Member of the Connecticut Senate from the 5th district
- In office 1983–1987
- Preceded by: Clifton A. Leonhardt
- Succeeded by: Kevin Sullivan

Mayor of West Hartford, Connecticut
- In office 1975–1981
- Preceded by: Catherine Reynolds
- Succeeded by: Charles Matties

Personal details
- Born: Anne Paul July 21, 1926 Philadelphia, Pennsylvania, U.S
- Died: May 22, 2023 (aged 96) Southington, Connecticut, U.S
- Party: Republican
- Spouse: Ronald M. Streeter ​ ​(m. 1949; died 2004)​
- Children: 5
- Education: Smith College (B.A.)

= Anne Streeter =

American politician (1926–2023)

Anne Streeter ( Paul; July 21, 1926 – May 22, 2023) was an American politician from Connecticut. From 1975 to 1981, she served as mayor of West Hartford, Connecticut, and from 1983 to 1987, she served in the Connecticut State Senate, where she represented the 5th district as a Republican.

==Personal life and education==
Streeter was born Anne Paul on July 21, 1926, in Philadelphia, Pennsylvania. She graduated from Smith College in 1948 with a bachelor's degree in history and government. In 1949, she married Ronald M. Streeter, and together they had five children. The two were married until Ronald died in 2004.

Streeter died on May 22, 2023, in Southington, Connecticut. She was 96.

==Political career==
From 1973 to 1975, Streeter served on the town council of West Hartford, Connecticut.

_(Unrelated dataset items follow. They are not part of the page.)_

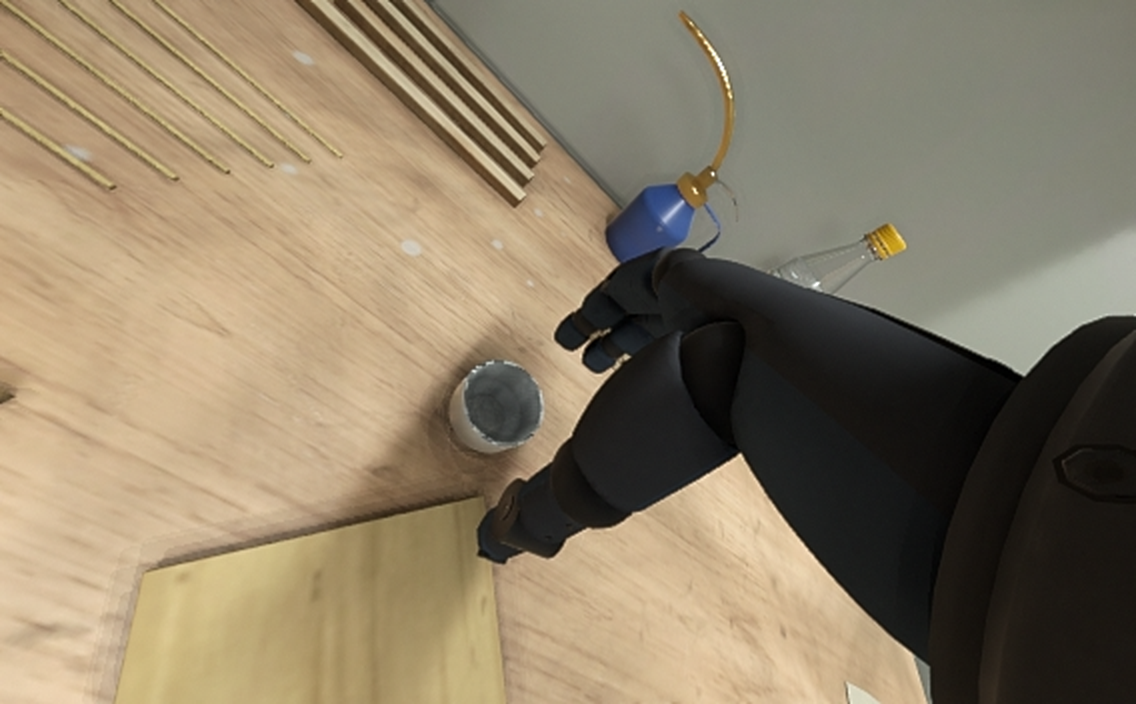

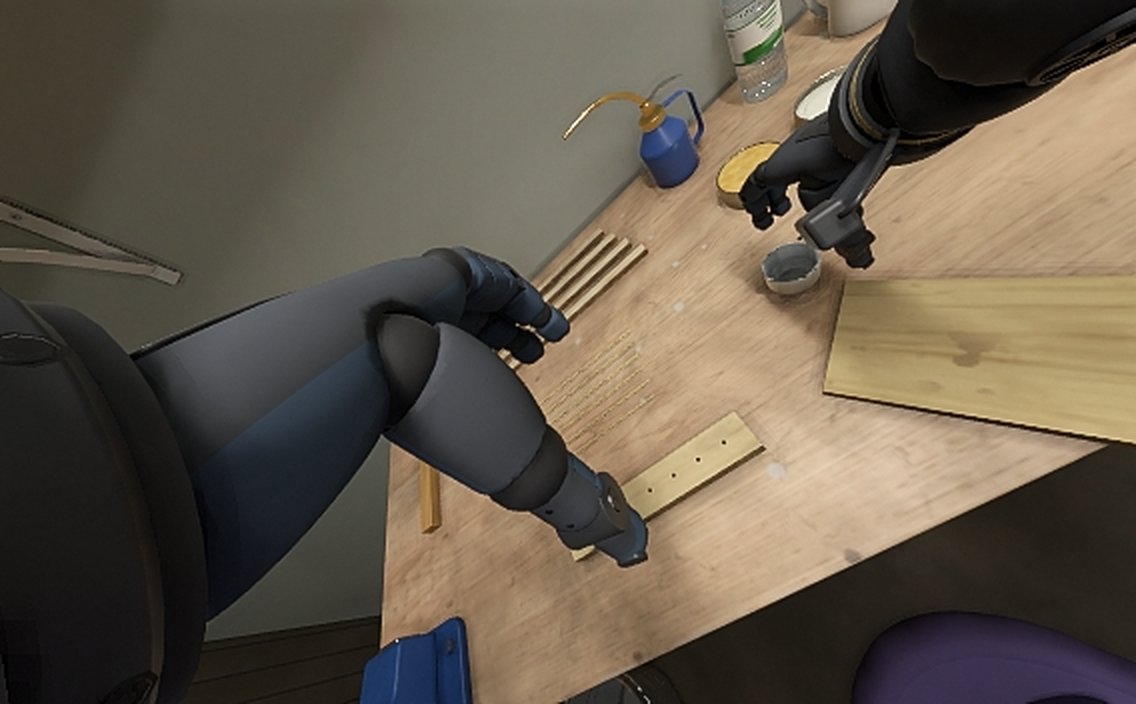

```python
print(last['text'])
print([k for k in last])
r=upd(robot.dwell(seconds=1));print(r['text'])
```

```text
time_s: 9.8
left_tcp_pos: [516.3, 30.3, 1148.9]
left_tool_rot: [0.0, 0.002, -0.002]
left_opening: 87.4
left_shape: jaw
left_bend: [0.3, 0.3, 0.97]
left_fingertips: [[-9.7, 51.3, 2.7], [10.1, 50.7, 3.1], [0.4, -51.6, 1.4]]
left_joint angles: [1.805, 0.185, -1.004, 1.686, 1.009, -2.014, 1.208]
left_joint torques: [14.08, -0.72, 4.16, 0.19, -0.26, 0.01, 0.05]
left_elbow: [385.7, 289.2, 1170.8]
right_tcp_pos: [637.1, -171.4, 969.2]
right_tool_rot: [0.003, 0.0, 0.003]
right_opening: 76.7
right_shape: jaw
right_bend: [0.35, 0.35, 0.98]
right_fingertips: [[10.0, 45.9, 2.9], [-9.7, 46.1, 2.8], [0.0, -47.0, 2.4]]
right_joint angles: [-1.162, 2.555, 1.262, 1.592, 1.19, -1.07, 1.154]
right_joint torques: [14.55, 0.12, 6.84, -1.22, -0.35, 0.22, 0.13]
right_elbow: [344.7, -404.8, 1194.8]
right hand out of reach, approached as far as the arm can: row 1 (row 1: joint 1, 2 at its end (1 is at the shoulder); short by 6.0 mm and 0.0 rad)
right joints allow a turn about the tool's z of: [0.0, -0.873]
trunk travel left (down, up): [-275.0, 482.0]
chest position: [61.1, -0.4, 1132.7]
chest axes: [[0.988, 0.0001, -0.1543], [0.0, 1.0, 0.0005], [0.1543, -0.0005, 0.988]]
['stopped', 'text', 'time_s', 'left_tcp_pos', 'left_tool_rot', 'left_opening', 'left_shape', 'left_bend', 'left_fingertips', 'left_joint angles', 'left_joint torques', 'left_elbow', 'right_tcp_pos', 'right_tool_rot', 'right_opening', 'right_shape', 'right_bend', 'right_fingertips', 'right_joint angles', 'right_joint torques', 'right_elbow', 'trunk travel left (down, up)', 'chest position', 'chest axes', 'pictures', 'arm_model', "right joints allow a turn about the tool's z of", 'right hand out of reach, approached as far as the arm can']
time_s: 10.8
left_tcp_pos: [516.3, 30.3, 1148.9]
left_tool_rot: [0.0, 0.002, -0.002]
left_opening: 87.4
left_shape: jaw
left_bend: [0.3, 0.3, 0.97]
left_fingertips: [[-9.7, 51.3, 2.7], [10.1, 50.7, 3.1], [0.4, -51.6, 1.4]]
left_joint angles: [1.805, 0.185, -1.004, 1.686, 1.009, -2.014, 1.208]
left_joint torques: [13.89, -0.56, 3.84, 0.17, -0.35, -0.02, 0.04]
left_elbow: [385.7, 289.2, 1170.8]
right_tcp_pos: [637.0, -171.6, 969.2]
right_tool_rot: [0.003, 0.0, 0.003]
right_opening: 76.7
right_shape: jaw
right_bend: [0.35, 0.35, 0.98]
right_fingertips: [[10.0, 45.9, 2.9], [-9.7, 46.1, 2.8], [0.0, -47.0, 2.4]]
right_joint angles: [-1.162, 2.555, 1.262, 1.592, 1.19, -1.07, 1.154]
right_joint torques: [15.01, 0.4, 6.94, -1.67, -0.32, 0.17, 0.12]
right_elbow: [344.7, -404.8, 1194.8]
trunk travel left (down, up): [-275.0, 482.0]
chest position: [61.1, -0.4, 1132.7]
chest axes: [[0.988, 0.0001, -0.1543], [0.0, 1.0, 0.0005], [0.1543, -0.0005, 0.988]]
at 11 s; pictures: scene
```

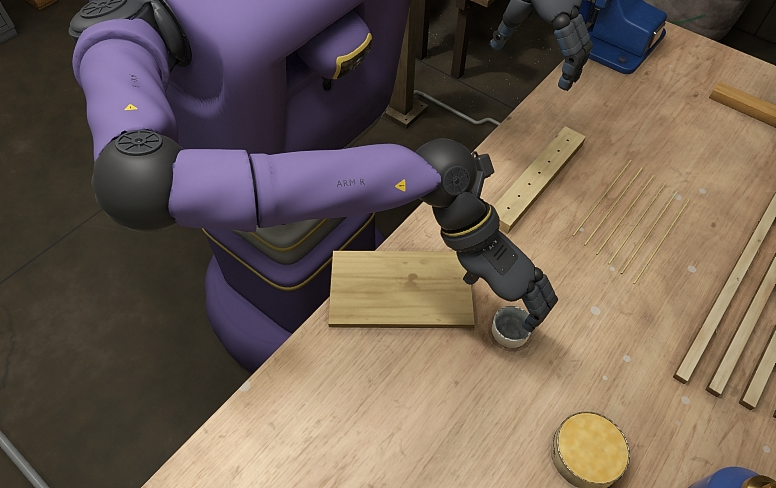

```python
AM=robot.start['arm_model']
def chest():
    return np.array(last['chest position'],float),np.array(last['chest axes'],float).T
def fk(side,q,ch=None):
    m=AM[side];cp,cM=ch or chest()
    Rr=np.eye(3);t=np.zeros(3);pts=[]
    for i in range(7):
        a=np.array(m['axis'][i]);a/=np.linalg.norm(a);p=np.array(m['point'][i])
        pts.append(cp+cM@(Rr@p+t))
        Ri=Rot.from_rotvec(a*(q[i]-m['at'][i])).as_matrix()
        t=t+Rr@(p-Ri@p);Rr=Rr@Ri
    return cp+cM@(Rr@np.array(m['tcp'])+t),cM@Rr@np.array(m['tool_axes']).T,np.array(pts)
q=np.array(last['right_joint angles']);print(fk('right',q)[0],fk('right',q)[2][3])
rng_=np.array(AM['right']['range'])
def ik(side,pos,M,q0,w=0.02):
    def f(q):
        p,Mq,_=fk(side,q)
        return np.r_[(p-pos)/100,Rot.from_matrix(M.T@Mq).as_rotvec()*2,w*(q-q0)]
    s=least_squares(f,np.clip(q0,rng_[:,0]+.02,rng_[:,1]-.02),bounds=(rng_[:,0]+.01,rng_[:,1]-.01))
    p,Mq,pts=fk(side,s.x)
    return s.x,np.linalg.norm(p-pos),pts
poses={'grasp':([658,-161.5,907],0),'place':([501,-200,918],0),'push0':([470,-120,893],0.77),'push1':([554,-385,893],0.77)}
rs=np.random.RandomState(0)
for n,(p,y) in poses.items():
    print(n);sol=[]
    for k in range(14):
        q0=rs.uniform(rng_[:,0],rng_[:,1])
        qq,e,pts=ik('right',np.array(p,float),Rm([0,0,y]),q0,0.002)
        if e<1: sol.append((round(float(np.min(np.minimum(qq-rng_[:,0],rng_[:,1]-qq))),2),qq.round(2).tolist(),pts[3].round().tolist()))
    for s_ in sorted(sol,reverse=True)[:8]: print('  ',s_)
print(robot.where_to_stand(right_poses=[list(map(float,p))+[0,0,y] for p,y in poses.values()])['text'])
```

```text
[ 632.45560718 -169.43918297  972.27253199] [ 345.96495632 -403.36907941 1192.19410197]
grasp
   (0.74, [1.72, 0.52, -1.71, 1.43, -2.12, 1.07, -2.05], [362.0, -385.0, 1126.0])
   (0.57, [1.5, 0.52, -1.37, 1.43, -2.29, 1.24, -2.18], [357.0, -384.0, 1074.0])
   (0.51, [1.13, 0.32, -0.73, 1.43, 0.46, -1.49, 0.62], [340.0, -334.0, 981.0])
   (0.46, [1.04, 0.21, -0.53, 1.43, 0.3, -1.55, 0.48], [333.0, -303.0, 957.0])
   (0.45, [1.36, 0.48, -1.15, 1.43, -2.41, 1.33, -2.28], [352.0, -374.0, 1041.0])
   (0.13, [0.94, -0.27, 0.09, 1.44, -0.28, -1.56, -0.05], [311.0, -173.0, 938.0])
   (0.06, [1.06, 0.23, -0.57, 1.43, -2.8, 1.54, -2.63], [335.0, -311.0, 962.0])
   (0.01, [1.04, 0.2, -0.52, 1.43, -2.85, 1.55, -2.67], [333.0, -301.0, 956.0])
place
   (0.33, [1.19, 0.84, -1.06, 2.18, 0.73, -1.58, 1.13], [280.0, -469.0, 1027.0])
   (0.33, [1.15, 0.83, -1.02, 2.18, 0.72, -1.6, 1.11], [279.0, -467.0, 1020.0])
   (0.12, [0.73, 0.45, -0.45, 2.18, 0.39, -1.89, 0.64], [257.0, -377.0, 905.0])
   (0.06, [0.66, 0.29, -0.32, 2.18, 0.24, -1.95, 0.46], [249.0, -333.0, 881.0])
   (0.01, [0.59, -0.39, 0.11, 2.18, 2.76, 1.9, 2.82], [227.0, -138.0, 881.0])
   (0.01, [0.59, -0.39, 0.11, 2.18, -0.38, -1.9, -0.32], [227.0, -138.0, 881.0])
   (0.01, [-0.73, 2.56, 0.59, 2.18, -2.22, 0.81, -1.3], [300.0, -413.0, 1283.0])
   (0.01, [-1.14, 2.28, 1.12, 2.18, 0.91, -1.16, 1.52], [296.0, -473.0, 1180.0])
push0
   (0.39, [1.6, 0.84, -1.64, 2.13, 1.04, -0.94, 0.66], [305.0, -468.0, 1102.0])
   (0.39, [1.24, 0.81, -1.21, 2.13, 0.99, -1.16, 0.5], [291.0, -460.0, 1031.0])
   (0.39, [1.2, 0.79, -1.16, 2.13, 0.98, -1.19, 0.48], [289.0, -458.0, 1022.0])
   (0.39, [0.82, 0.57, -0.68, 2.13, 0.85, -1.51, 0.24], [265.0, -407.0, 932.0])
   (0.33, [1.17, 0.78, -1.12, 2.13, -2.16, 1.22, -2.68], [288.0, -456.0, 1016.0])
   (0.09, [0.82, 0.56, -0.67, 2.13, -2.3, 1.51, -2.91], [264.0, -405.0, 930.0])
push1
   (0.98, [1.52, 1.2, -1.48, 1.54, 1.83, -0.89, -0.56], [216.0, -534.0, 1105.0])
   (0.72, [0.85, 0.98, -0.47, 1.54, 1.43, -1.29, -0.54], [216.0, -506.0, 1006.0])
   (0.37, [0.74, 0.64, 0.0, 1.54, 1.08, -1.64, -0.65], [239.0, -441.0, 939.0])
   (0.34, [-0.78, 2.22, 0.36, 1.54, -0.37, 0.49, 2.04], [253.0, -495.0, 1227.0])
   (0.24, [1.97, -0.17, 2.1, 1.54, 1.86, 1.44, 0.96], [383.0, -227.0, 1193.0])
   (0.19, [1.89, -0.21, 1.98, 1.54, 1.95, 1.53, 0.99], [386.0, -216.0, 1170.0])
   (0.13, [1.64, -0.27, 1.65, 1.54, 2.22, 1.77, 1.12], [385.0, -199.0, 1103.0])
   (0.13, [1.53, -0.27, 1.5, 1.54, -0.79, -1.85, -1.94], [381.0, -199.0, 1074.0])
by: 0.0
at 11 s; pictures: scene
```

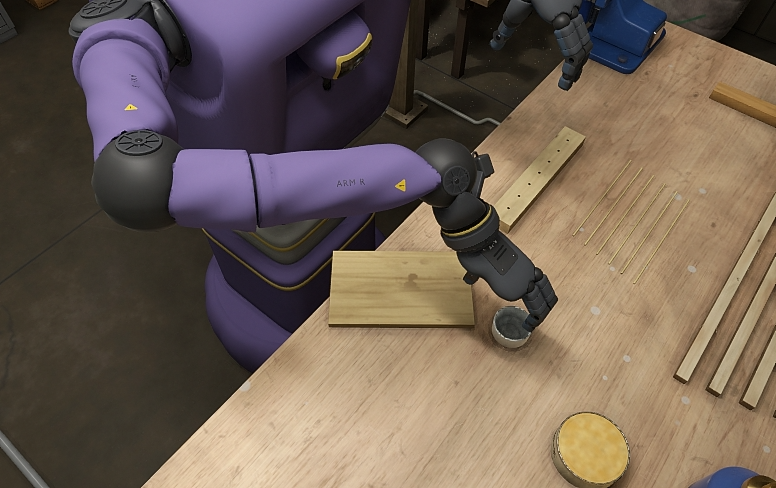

In 1975, Streeter was elected mayor of West Hartford. She was the second woman to hold the position, having directly succeeded the first, Catherine Reynolds. Streeter left office in 1981 and was succeeded by Charles Matties.

Streeter was first elected to the Connecticut State Senate in 1982, and she served for two terms representing the 5th district as a Republican. She did not run for reelection in 1986 and was succeeded by Democratic candidate Kevin Sullivan, a fellow former mayor of West Hartford.